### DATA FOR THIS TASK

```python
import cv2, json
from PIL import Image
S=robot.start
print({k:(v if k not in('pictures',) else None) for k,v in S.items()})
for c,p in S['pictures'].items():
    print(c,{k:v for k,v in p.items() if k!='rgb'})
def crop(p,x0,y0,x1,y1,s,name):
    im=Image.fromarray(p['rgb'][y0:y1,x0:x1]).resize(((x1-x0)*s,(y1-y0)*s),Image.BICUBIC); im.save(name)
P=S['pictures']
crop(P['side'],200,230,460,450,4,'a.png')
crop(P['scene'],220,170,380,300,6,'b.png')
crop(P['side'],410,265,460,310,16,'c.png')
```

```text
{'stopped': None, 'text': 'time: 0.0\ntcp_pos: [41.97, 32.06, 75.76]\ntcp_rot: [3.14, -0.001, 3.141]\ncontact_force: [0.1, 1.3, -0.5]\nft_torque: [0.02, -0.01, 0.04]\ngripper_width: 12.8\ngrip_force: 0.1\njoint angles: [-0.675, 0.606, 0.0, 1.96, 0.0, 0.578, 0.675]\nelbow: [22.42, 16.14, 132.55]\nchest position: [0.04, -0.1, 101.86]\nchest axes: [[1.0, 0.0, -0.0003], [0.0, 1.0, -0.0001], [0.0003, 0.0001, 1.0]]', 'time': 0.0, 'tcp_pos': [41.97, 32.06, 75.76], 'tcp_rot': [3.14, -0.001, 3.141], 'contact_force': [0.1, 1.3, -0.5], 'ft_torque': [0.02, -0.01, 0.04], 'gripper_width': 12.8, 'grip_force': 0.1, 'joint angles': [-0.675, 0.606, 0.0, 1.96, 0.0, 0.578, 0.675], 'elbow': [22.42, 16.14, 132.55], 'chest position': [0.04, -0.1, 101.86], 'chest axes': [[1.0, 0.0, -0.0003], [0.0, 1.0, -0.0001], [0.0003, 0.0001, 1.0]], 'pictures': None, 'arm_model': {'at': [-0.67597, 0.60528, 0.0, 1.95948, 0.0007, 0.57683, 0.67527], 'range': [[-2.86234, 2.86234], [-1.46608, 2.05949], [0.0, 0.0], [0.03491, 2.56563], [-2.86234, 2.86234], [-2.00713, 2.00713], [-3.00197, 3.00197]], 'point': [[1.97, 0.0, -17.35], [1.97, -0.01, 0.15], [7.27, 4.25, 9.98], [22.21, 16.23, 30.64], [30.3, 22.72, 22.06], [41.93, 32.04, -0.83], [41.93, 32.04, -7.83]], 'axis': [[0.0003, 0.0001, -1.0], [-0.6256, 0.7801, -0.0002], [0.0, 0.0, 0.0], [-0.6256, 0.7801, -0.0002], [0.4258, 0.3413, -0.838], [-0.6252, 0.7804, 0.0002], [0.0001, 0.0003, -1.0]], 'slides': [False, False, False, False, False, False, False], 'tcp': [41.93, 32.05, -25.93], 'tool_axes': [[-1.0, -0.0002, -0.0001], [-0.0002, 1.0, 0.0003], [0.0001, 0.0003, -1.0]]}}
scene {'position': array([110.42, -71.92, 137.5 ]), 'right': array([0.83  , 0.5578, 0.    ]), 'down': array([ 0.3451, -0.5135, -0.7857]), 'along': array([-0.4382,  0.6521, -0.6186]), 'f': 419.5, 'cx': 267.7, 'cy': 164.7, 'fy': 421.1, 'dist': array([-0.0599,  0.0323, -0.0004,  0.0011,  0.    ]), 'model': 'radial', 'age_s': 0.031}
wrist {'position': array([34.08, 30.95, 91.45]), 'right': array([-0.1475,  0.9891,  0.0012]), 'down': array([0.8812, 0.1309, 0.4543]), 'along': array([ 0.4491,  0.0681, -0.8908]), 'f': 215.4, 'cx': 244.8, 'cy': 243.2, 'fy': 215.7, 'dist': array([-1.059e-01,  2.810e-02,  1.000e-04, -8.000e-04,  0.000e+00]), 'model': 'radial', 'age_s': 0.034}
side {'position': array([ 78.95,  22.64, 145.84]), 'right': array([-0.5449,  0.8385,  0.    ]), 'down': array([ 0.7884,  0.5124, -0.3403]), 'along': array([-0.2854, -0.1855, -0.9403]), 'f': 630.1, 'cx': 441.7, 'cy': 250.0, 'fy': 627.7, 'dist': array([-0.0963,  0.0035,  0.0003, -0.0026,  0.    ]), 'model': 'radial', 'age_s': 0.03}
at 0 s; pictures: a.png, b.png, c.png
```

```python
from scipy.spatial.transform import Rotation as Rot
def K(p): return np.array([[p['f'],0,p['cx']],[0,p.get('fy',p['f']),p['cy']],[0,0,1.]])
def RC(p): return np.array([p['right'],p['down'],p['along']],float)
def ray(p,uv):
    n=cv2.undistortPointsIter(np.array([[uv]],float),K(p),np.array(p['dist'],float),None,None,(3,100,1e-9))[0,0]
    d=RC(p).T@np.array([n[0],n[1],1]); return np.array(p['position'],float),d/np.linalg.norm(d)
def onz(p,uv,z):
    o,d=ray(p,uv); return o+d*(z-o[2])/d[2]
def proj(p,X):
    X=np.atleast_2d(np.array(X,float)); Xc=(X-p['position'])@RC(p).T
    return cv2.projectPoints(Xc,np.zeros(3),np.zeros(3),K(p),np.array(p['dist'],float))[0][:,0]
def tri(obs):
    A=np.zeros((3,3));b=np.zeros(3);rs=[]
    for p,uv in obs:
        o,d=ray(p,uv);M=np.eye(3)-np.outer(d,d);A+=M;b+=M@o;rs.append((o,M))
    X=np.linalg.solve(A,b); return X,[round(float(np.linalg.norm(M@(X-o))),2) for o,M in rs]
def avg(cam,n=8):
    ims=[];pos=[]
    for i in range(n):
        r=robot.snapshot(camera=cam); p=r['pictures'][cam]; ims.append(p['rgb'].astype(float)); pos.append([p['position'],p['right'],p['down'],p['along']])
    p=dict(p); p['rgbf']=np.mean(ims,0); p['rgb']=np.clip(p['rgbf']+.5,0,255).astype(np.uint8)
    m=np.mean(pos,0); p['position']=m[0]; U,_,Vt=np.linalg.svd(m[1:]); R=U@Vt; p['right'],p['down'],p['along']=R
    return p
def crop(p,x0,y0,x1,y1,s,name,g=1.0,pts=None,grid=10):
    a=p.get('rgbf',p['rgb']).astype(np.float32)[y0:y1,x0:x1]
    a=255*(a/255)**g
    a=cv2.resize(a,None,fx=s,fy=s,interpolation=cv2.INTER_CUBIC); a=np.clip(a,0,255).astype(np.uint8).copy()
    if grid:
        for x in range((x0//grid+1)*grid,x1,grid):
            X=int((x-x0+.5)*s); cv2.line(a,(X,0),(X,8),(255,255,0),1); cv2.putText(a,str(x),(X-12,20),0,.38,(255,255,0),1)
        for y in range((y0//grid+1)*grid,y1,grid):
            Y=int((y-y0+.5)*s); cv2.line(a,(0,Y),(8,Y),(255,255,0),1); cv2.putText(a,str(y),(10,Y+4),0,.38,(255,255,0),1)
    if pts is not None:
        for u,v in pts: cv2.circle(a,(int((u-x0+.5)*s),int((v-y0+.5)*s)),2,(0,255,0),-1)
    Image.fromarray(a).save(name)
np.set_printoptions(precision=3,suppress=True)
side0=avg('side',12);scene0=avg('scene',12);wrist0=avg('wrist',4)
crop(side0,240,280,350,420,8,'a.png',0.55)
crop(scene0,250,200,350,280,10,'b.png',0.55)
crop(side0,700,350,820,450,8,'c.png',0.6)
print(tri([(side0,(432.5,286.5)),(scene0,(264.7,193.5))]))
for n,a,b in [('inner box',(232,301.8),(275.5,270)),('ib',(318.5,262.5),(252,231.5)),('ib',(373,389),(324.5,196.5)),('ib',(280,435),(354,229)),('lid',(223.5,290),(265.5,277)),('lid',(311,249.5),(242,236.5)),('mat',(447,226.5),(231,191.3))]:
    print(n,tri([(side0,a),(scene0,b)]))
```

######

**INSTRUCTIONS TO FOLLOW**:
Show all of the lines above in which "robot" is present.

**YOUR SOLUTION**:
S=robot.start
        r=robot.snapshot(camera=cam); p=r['pictures'][cam]; ims.append(p['rgb'].astype(float)); pos.append([p['position'],p['right'],p['down'],p['along']])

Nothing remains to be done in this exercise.